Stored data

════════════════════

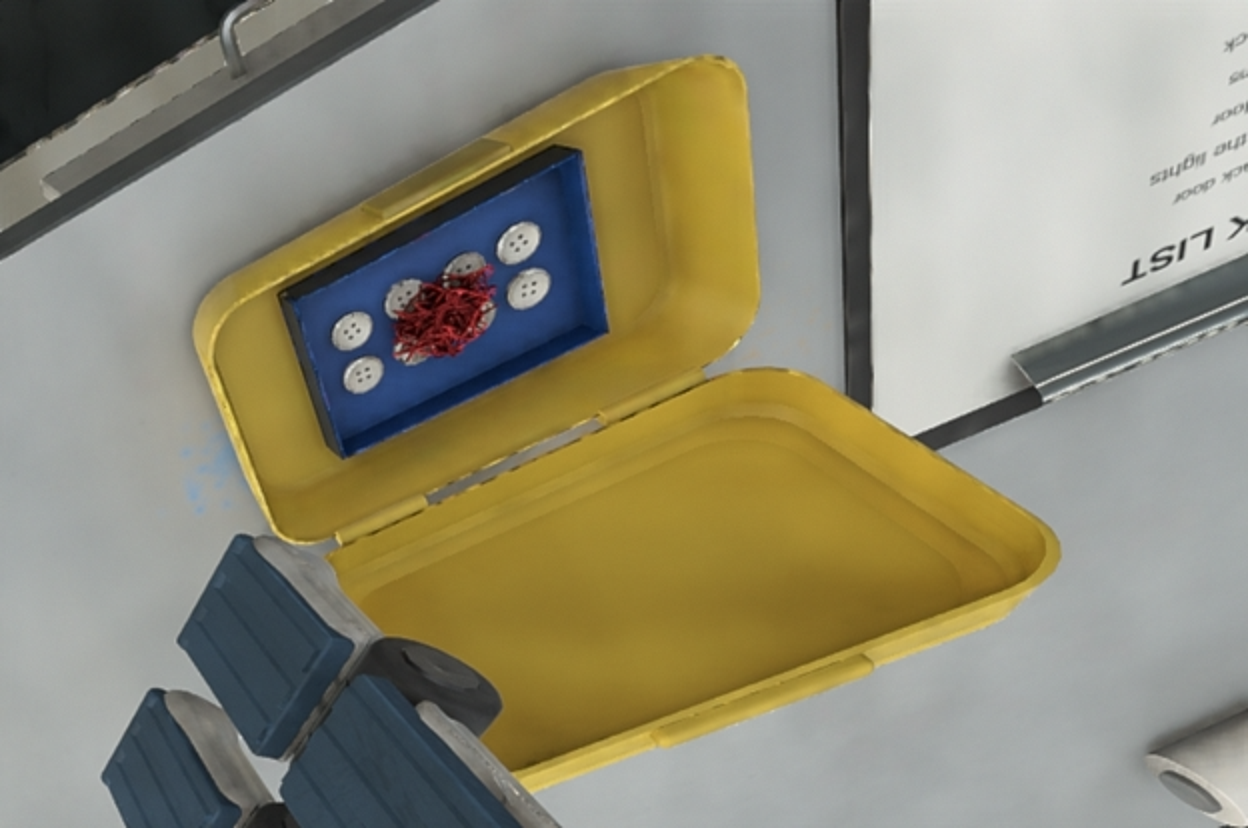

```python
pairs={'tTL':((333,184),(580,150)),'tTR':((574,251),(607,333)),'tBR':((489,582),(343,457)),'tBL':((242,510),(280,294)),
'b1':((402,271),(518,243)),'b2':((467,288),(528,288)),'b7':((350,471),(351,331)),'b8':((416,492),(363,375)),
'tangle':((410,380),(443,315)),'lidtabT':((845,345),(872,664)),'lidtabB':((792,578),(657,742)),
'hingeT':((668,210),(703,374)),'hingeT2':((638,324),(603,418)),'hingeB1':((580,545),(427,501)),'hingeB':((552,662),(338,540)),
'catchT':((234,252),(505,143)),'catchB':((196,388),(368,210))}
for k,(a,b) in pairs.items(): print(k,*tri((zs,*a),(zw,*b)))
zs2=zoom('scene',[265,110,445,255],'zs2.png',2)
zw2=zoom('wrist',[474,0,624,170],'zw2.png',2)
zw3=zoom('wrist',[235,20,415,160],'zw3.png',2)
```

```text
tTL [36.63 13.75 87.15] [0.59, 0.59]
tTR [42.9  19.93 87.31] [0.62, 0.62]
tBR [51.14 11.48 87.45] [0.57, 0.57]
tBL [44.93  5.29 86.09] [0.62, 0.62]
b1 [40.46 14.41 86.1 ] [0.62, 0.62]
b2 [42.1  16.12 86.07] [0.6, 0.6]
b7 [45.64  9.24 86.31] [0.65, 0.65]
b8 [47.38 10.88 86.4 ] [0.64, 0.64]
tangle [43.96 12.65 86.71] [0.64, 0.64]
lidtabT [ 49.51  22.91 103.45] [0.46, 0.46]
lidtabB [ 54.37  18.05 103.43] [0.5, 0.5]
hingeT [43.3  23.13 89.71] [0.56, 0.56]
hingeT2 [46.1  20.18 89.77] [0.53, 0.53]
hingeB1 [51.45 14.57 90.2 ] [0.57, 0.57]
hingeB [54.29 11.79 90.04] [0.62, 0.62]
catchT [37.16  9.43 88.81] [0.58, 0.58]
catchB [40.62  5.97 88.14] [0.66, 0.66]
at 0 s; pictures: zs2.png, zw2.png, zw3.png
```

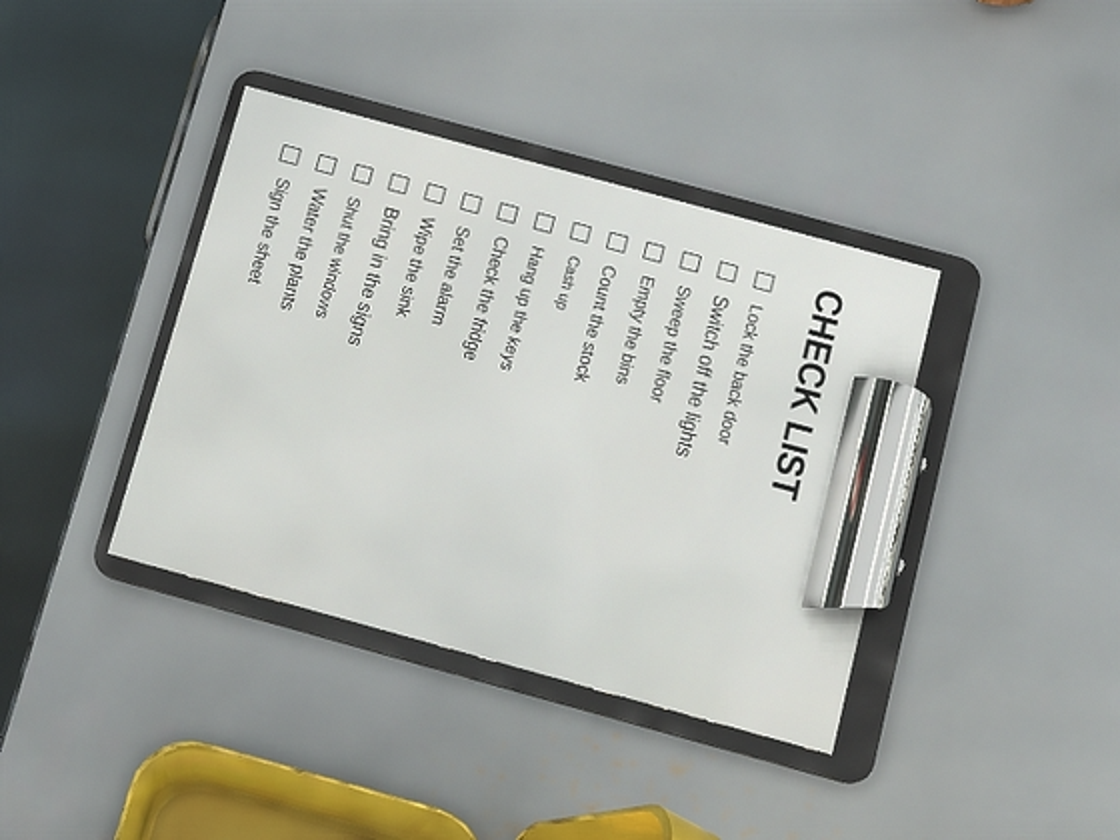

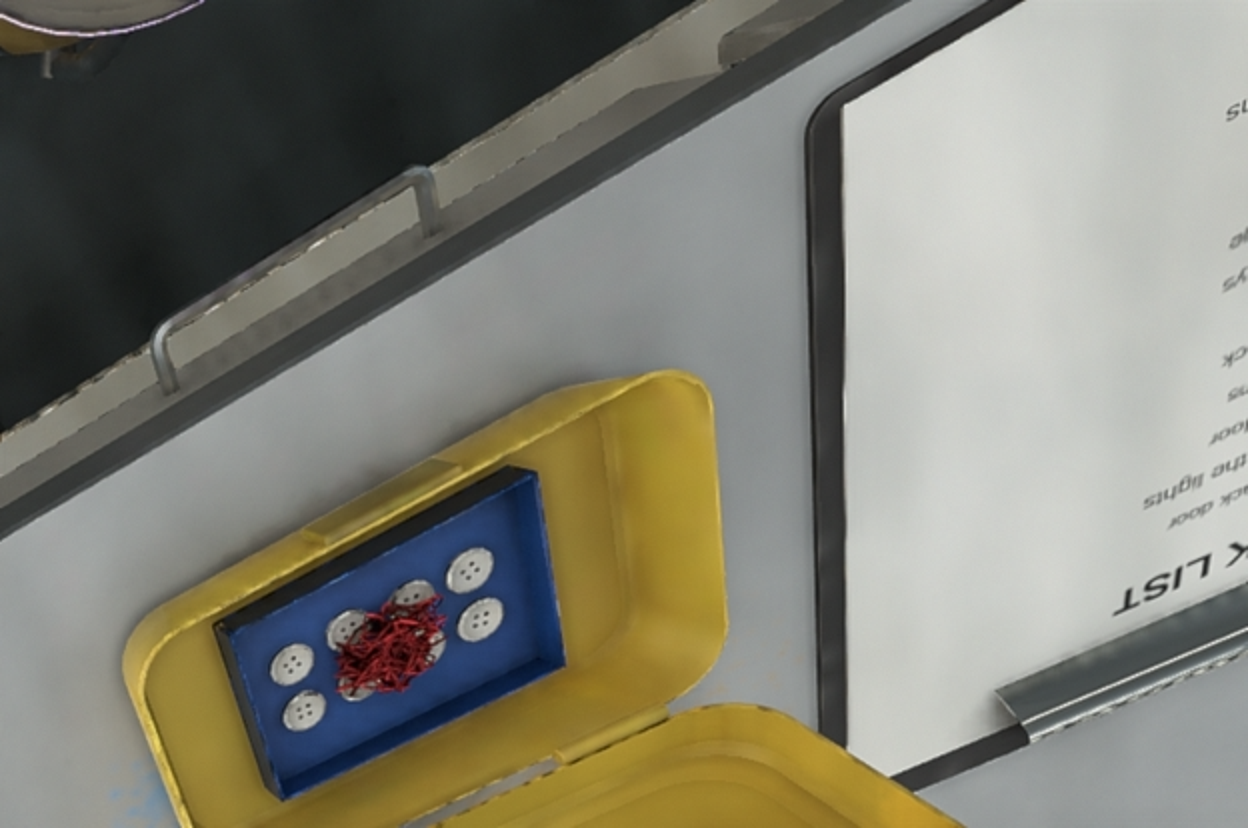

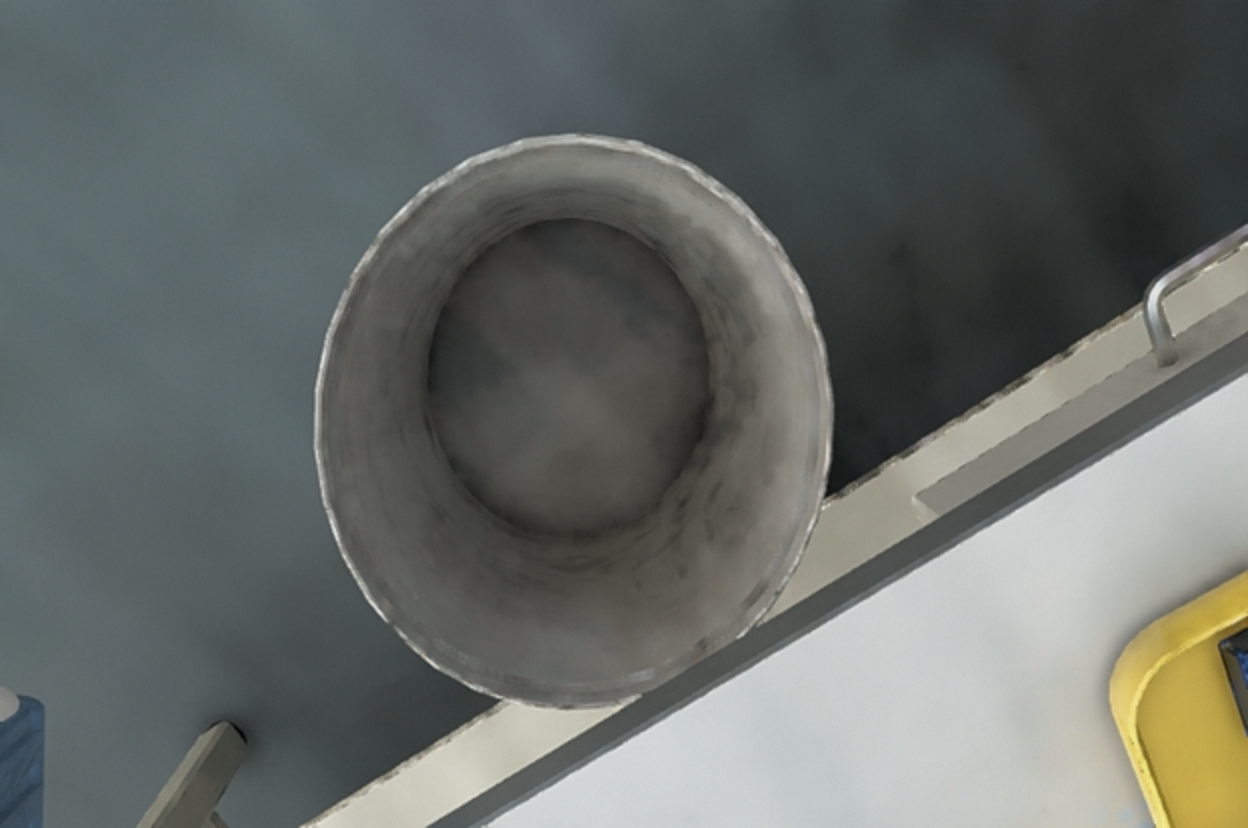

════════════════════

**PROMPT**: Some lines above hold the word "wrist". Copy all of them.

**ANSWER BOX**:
zw2=zoom('wrist',[474,0,624,170],'zw2.png',2)
zw3=zoom('wrist',[235,20,415,160],'zw3.png',2)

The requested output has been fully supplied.